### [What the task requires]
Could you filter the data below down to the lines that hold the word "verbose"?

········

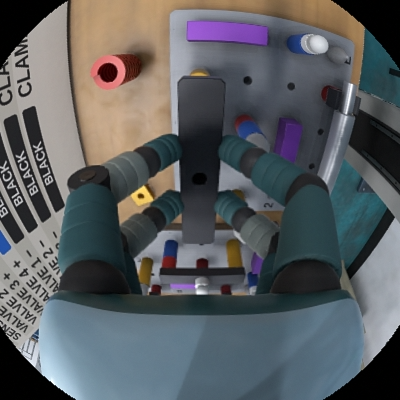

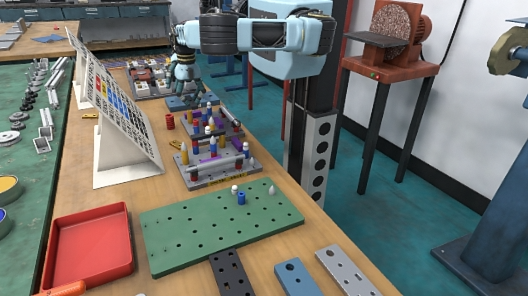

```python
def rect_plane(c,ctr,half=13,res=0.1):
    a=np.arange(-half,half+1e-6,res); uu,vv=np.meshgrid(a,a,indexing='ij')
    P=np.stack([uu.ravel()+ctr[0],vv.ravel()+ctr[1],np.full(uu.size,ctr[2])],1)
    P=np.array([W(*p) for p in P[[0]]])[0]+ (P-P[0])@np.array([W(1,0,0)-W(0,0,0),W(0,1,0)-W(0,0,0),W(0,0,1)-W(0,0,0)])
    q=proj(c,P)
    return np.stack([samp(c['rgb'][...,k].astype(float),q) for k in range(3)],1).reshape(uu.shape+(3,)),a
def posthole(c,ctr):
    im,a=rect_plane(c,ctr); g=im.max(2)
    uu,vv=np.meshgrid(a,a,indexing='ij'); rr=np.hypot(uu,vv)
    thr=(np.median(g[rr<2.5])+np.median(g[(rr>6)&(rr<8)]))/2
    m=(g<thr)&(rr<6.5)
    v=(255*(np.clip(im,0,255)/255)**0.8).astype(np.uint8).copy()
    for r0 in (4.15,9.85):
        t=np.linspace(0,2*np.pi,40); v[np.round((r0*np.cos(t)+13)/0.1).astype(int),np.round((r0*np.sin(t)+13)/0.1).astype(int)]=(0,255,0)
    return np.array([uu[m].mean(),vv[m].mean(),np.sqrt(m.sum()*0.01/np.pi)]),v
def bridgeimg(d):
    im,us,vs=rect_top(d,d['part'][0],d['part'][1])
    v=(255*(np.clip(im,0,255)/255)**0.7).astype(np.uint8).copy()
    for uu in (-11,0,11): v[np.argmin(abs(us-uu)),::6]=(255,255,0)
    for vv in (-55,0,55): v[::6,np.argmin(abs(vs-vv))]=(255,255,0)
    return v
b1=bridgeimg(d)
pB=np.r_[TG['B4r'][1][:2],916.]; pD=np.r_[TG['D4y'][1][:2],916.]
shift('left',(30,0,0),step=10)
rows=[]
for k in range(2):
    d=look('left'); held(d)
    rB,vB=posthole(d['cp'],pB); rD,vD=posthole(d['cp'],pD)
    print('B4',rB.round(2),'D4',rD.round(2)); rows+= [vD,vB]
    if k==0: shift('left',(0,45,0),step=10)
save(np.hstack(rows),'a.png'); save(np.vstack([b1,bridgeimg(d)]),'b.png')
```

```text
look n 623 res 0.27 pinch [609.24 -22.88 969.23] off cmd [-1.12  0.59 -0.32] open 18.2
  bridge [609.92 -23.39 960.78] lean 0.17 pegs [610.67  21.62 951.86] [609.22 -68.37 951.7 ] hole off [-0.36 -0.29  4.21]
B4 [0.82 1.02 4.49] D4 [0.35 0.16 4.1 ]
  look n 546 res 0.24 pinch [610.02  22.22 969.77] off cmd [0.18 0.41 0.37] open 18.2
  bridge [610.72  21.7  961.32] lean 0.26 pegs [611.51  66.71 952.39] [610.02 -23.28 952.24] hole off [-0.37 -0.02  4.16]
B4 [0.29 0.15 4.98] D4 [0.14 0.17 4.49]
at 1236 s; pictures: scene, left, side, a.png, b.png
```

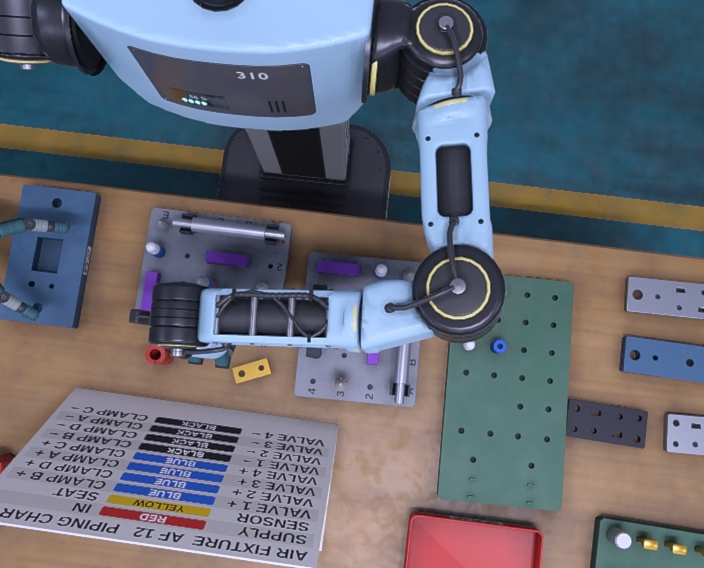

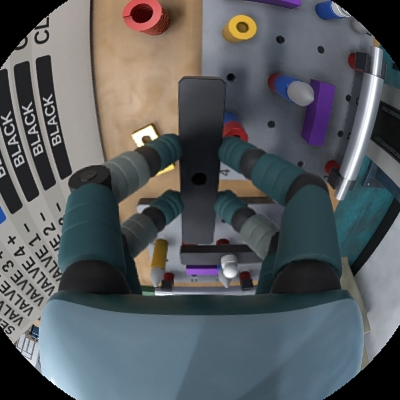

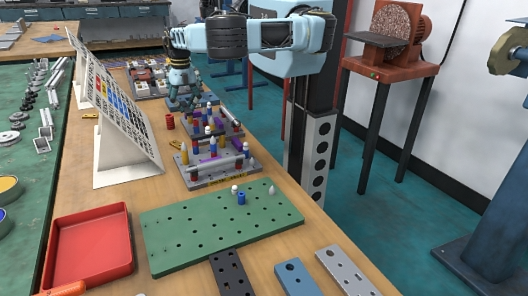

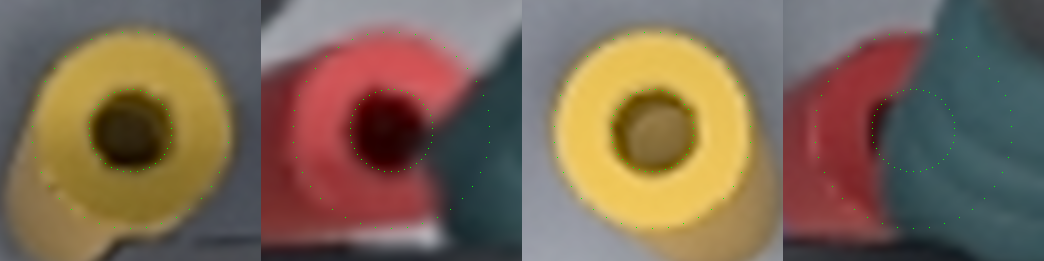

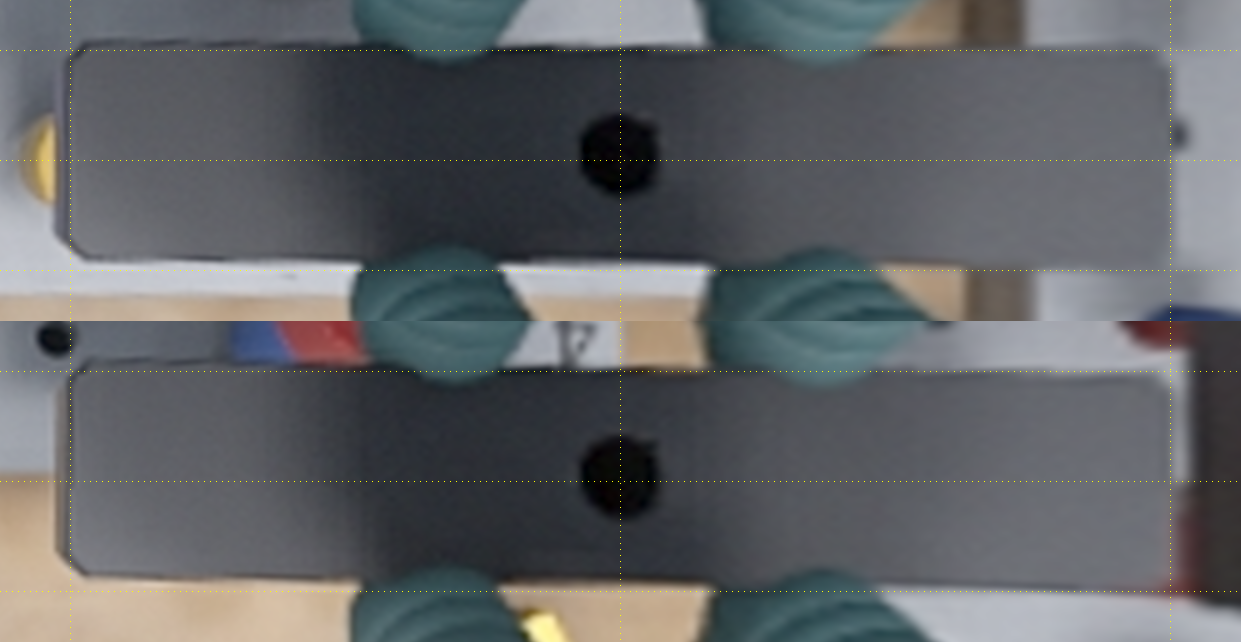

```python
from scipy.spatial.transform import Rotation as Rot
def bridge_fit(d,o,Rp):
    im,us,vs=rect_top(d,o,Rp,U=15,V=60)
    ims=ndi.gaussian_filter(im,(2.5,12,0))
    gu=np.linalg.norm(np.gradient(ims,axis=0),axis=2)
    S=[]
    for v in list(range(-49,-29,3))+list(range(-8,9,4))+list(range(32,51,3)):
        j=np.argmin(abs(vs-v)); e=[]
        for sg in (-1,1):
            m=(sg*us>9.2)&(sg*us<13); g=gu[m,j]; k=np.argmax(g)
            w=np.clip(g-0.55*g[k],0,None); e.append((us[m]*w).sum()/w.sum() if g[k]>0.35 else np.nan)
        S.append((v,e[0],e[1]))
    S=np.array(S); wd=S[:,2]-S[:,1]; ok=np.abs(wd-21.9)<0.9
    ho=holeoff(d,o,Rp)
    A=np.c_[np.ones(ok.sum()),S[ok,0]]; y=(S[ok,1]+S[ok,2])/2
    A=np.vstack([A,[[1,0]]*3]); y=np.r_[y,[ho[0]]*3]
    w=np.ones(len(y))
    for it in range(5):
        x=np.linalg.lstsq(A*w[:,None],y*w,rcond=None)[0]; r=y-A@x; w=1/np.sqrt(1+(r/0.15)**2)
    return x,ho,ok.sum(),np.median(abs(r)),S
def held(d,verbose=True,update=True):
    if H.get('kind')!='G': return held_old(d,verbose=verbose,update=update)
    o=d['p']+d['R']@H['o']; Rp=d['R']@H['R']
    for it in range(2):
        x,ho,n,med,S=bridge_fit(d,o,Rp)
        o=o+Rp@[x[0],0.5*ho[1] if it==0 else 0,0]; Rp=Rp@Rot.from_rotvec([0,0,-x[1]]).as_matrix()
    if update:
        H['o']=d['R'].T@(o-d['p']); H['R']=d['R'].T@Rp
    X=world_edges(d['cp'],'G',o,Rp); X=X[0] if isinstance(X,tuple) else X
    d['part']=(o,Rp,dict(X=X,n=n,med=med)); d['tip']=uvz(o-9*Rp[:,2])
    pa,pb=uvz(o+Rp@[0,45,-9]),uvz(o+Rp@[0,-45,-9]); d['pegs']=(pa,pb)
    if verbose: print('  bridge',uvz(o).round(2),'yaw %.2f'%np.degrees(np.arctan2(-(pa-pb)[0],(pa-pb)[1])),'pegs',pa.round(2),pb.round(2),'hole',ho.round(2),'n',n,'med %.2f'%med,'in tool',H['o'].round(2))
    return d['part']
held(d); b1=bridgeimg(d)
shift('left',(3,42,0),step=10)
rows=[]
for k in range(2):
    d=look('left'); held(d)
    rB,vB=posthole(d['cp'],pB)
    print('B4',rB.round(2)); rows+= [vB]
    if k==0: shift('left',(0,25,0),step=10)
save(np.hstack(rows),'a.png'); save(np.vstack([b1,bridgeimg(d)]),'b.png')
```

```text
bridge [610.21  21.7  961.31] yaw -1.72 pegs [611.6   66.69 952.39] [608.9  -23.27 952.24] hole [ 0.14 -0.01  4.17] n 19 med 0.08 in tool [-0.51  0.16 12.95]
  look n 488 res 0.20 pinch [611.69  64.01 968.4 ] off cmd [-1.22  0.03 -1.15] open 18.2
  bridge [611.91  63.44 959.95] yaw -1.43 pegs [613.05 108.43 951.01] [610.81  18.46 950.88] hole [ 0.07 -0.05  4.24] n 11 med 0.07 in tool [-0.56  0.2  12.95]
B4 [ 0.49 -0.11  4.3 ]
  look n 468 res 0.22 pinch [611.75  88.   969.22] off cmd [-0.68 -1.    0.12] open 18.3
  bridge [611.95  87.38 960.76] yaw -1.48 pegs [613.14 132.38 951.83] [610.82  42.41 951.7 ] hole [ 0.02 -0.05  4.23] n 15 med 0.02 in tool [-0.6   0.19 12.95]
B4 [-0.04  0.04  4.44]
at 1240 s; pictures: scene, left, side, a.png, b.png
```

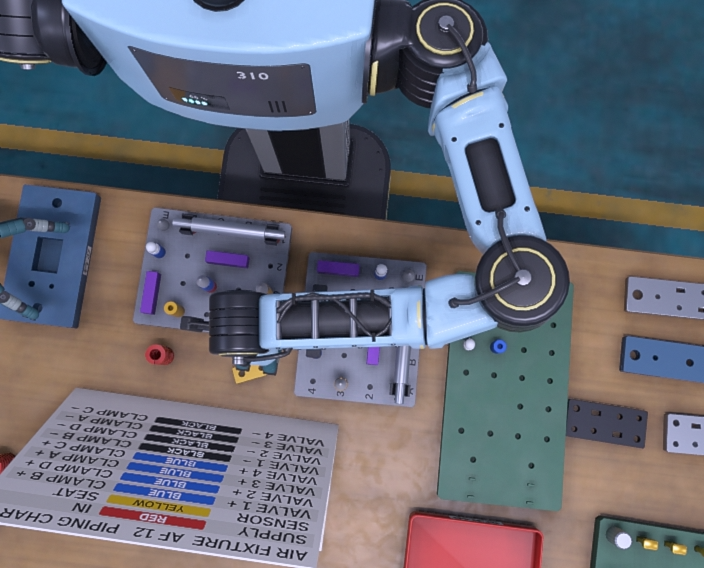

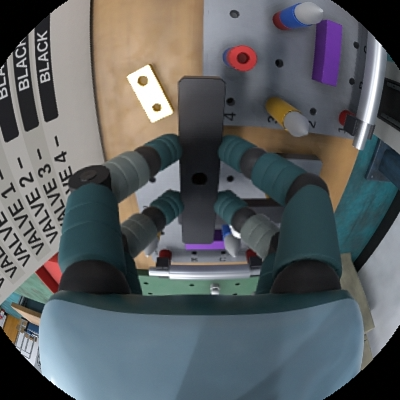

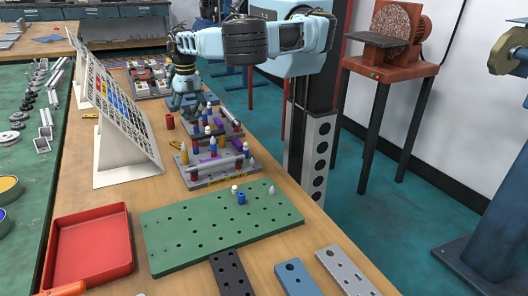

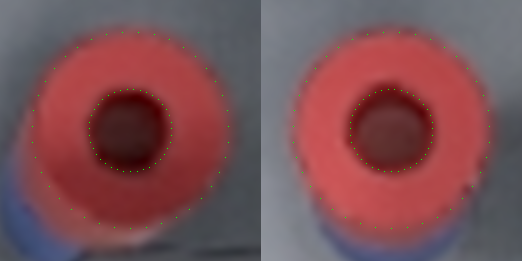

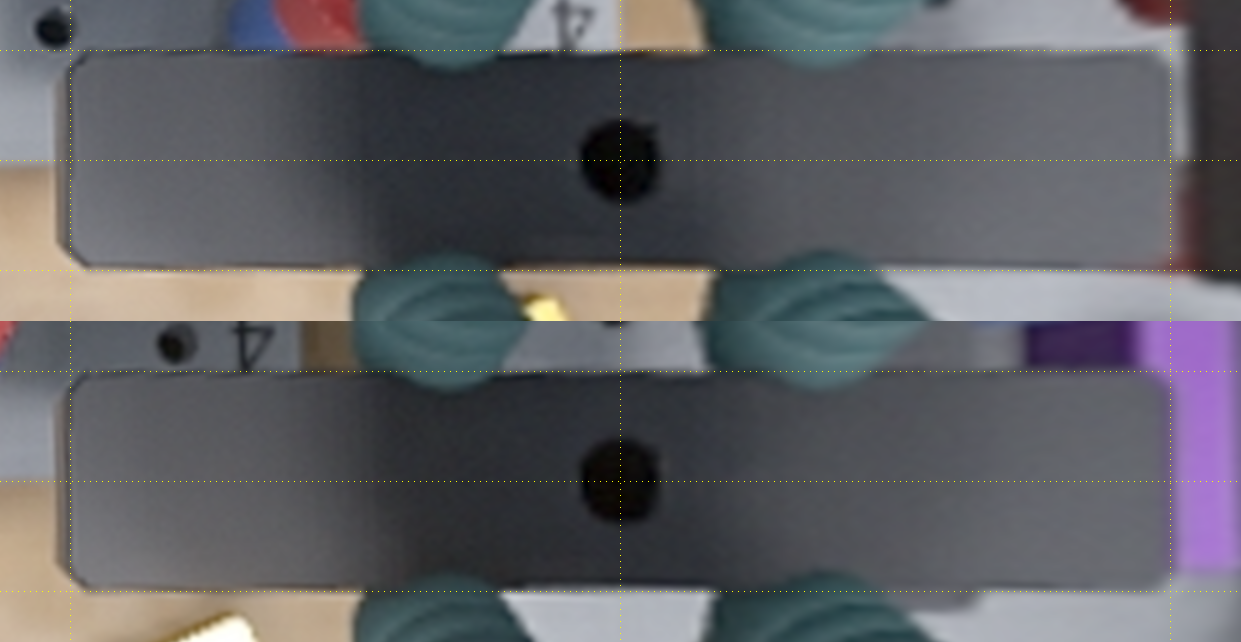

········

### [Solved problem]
def held(d,verbose=True,update=True):
    if H.get('kind')!='G': return held_old(d,verbose=verbose,update=update)
    if verbose: print('  bridge',uvz(o).round(2),'yaw %.2f'%np.degrees(np.arctan2(-(pa-pb)[0],(pa-pb)[1])),'pegs',pa.round(2),pb.round(2),'hole',ho.round(2),'n',n,'med %.2f'%med,'in tool',H['o'].round(2))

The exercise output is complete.